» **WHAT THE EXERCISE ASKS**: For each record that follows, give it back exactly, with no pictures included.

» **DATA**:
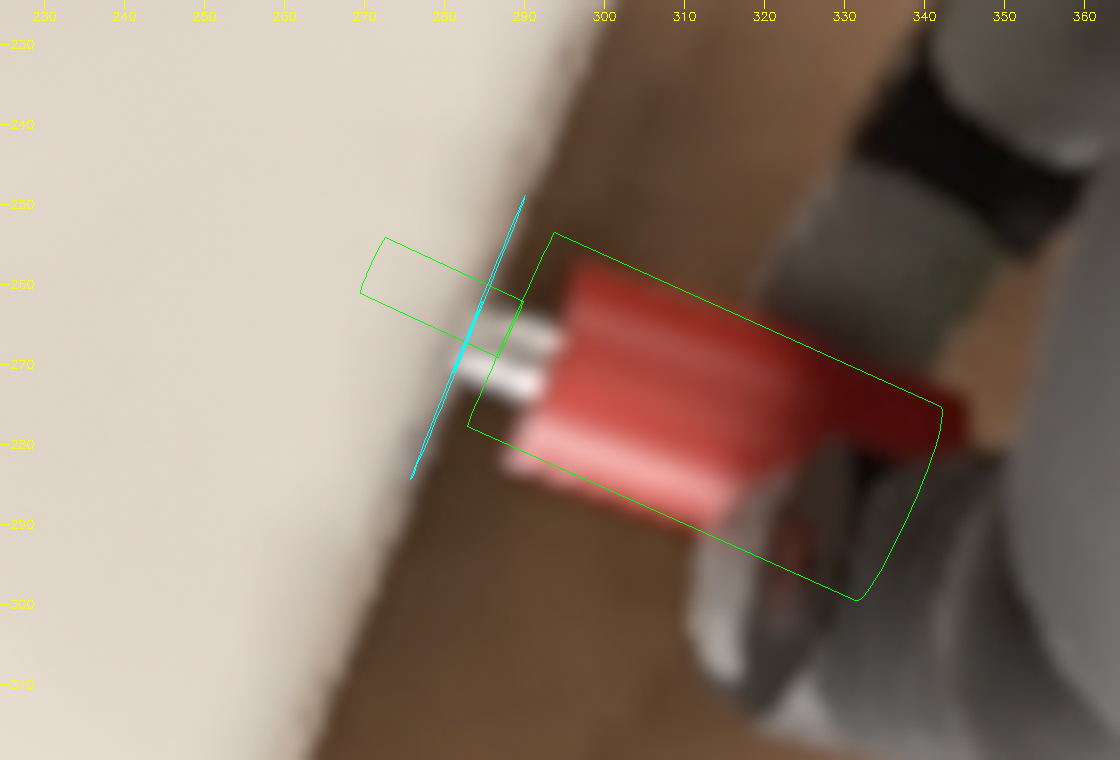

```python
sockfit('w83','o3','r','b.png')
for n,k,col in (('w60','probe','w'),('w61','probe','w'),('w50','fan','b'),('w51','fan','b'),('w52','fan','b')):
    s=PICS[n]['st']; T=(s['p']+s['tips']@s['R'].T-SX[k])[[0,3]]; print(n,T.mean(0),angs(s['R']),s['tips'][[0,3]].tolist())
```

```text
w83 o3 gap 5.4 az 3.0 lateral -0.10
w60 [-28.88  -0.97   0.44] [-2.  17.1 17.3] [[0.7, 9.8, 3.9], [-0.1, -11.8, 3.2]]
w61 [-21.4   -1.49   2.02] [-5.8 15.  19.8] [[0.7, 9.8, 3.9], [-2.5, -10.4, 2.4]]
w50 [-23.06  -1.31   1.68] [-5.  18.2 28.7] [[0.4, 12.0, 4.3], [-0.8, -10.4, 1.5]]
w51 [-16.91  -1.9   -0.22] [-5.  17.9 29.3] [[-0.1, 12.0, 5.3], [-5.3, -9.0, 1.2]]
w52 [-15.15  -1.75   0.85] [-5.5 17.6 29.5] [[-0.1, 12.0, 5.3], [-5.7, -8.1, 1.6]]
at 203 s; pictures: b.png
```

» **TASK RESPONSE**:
```python
sockfit('w83','o3','r','b.png')
for n,k,col in (('w60','probe','w'),('w61','probe','w'),('w50','fan','b'),('w51','fan','b'),('w52','fan','b')):
    s=PICS[n]['st']; T=(s['p']+s['tips']@s['R'].T-SX[k])[[0,3]]; print(n,T.mean(0),angs(s['R']),s['tips'][[0,3]].tolist())
```

```text
w83 o3 gap 5.4 az 3.0 lateral -0.10
w60 [-28.88  -0.97   0.44] [-2.  17.1 17.3] [[0.7, 9.8, 3.9], [-0.1, -11.8, 3.2]]
w61 [-21.4   -1.49   2.02] [-5.8 15.  19.8] [[0.7, 9.8, 3.9], [-2.5, -10.4, 2.4]]
w50 [-23.06  -1.31   1.68] [-5.  18.2 28.7] [[0.4, 12.0, 4.3], [-0.8, -10.4, 1.5]]
w51 [-16.91  -1.9   -0.22] [-5.  17.9 29.3] [[-0.1, 12.0, 5.3], [-5.3, -9.0, 1.2]]
w52 [-15.15  -1.75   0.85] [-5.5 17.6 29.5] [[-0.1, 12.0, 5.3], [-5.7, -8.1, 1.6]]
at 203 s; pictures: b.png
```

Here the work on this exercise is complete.